Well, for starters, it's a wonderful, wonderful place to be. Clients are the main event. It is never about the lawyers.

On most days, in my experience, the clients' towns are Washington, D.C., Philadelphia, New York, San Francisco, Los Angeles--and also Chicago and Boston. In these venues, you are more likely to do well in a proceeding or transaction if you stick to honesty, aggression and the procedural and ethical rules. Those things are more genuinely respected. It's "more okay" to put the Client First and really move things along. Sure, the above are bigger towns--but in bigger towns (which can intimidate lawyers in lawyer-centric LawyerTowns, where folks are prissier, more thin-skinned, and often have strange inferiority complexes), raw energy and adherence to the rules is not frowned upon. Importantly, there are enough good lawyers in these towns that you never have the pathetic excuse that, "well, I have to be nice to the lawyers here, because I may have another case against them some day". In ClientTown, the faux value of "professionalism" is not a phony shield or sanctuary for slimeballs and slackers to compromise clients; it means, doing the work the right way.

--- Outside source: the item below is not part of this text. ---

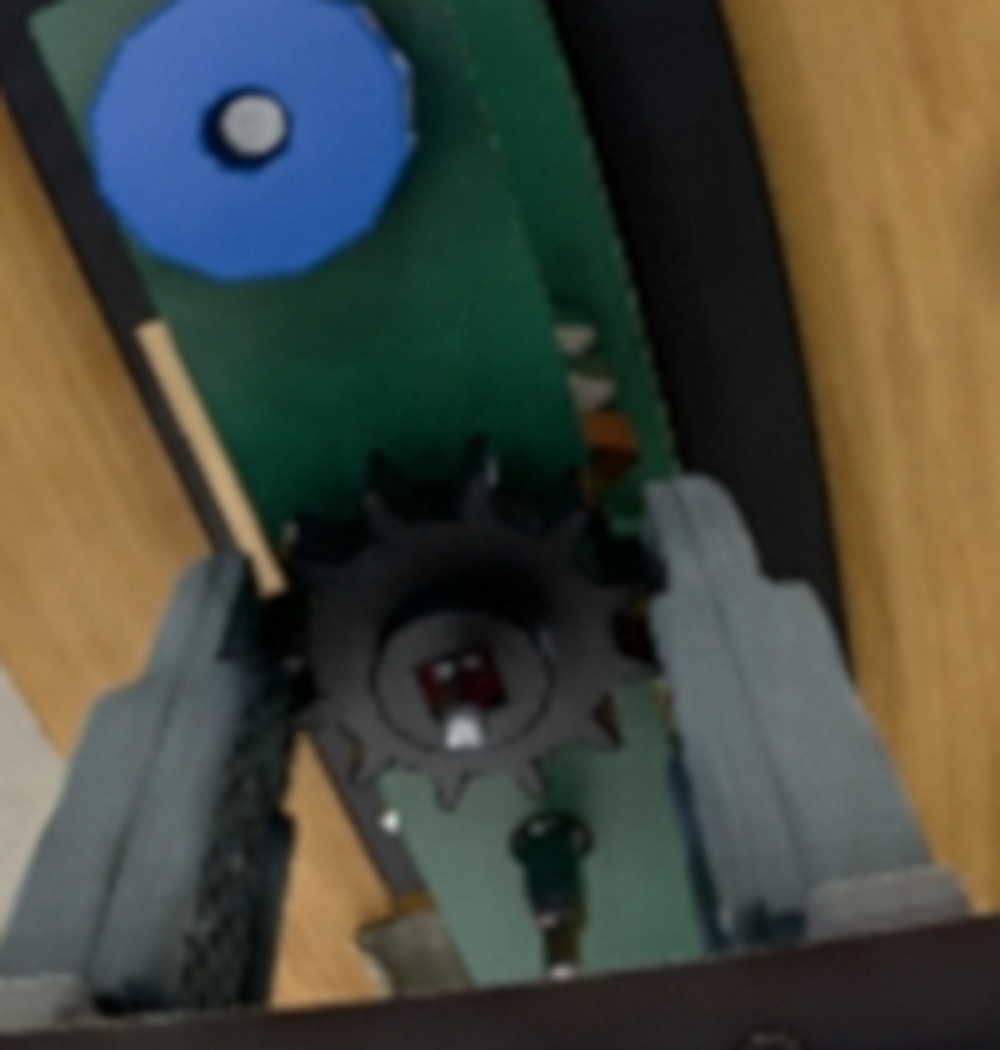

In ClientTown, you are free to work for clients. In ClientTown, clients are more than "equipment". They are always way more important than lawyers. In ClientTown, you are "nice"--but you put the client first. If opposing counsel takes advanatage of your being nice, or delays or gets in the way of your clients' agendas, in ClientTown, you can pull out the stops. Honest, aggressive and client-oriented is okay, good, the norm. Candor is more real. And, in ClientTown, it's even okay to be rude--if your client is being shortchanged or lied to, you can turn up the volume a little gets attention. Some opposing counsel who hate what they are doing and/or are lazy and/or slimey need to be yelled at, and often, in the most "unprofessional" manner you can muster. Not every day, maybe--but on a few. In ClientTown, you forget about the other lawyers and think about your client. You are not trying to be popular--unless that helps the client. You conduct all your communications and actions as if the client is at your side, right there watching and listening.

In ClientTown, it is never about the lawyers.